5. Large file timeouts: Big catalogs (10,000+ rows) can time out. Split your file into smaller chunks if you keep hitting failures.
7. After the Import: Double-Check Your Work
Don’t trust the “success” message alone.
- Spot-check random SKUs to make sure data landed where it should.
- Run a quick report on recently updated products to catch any weirdness.
- If you updated prices, confirm downstream systems (quotes, invoices) are picking up the new values.
If you spot problems, fix them fast—bad data left overnight has a way of multiplying.
8. Automating Catalog Updates (If You Must)
Some distributors try to automate catalog imports via APIs or scheduled jobs. It’s possible, but not as “set and forget” as vendors suggest.

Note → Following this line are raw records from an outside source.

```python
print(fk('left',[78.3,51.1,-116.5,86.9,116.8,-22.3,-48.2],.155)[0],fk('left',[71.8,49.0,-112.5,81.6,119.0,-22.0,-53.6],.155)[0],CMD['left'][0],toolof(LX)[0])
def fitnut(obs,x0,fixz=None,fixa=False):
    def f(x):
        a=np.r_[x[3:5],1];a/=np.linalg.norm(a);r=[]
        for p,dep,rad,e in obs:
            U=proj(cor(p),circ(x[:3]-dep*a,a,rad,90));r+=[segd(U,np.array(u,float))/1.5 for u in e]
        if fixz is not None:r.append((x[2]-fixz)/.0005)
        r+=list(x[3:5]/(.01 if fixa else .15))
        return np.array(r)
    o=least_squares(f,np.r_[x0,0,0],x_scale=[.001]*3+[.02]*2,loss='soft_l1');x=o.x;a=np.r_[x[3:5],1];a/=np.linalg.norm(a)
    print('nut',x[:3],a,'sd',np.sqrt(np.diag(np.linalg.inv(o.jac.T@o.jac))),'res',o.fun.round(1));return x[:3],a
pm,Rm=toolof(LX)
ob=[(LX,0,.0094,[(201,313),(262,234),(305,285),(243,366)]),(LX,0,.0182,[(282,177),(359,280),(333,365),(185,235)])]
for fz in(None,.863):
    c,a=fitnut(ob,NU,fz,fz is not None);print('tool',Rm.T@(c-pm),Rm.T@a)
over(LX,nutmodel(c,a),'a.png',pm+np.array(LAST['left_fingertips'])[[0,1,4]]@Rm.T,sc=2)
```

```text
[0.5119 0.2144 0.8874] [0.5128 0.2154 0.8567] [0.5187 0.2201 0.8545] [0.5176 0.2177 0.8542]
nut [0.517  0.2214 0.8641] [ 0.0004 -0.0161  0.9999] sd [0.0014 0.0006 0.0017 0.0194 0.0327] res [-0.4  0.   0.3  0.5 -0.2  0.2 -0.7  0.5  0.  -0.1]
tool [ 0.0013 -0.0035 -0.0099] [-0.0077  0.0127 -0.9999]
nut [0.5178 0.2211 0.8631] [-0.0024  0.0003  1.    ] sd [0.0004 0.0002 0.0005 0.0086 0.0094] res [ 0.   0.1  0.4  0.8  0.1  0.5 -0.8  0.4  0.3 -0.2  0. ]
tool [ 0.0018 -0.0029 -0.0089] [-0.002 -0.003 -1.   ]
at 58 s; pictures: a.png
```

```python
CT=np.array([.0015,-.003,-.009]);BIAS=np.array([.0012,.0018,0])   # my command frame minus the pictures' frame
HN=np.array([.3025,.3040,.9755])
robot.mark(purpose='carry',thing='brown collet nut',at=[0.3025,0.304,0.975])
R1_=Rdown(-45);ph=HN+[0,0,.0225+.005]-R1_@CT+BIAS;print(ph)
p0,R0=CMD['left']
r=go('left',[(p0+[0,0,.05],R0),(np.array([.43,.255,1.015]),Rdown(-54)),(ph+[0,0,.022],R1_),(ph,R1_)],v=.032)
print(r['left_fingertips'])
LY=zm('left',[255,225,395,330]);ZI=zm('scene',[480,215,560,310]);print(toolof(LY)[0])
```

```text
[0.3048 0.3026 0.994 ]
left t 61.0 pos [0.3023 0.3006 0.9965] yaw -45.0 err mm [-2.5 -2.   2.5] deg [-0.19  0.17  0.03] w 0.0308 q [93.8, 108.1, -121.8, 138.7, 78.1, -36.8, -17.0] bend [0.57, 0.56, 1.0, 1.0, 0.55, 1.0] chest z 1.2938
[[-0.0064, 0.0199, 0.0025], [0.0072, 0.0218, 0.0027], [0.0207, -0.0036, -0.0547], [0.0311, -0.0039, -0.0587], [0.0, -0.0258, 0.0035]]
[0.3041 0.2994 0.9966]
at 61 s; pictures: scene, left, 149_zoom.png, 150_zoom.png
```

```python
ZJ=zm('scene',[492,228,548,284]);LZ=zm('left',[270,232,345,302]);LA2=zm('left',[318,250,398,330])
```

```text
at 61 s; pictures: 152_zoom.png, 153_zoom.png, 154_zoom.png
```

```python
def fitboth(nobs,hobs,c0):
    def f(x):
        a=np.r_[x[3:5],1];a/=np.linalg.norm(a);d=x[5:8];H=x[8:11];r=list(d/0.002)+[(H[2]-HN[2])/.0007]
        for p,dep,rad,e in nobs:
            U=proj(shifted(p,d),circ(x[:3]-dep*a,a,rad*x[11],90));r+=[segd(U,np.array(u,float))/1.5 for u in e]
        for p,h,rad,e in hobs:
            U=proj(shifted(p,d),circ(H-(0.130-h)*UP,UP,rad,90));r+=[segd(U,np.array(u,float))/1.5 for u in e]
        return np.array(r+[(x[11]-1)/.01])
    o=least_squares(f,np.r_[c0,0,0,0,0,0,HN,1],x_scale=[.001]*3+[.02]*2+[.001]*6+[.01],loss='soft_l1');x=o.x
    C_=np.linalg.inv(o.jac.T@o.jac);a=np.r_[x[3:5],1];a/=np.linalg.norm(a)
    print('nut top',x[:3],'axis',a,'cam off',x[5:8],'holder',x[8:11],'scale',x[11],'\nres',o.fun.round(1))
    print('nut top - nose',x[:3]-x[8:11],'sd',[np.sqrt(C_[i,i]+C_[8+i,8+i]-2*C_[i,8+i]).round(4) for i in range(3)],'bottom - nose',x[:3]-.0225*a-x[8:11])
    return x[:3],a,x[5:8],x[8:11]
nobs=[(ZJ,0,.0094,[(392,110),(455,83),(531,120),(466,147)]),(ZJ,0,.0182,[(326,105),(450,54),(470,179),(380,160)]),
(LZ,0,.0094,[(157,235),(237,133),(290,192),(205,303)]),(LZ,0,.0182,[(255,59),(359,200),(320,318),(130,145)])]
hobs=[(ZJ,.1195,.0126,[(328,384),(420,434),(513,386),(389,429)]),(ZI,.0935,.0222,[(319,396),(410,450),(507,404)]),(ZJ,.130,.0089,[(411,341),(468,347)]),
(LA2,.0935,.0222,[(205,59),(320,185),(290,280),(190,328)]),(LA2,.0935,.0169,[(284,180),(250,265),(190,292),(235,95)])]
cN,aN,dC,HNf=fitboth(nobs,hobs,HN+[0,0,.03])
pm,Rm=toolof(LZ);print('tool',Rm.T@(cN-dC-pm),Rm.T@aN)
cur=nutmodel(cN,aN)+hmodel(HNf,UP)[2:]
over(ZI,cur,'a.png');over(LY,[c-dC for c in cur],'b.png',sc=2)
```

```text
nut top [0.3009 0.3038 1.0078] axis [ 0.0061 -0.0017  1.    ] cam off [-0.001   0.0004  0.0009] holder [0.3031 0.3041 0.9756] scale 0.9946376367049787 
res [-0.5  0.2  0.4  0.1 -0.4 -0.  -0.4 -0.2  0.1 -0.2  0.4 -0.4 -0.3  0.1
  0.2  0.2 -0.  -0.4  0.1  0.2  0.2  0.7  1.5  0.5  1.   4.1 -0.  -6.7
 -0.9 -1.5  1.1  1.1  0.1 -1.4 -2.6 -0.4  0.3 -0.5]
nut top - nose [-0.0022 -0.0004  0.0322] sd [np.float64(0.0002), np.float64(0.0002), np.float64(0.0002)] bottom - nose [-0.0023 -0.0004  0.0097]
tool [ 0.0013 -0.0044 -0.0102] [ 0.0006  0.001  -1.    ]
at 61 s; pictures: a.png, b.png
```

Reality check: - APIs require solid error handling. If your data is messy, automation makes it worse, not better. - Always log every run and review error logs. Silent failures are common. - Start with manual imports until you’ve got a reliable process, then automate.
Summary: Keep It Simple and Iterate
Importing and updating catalogs in Vendavo isn’t rocket science, but it does reward a methodical approach. Start with small, clean files. Back up often. Don’t try to automate a broken process. And if something feels off, slow down and check your work—your future self (and your sales team) will thank you.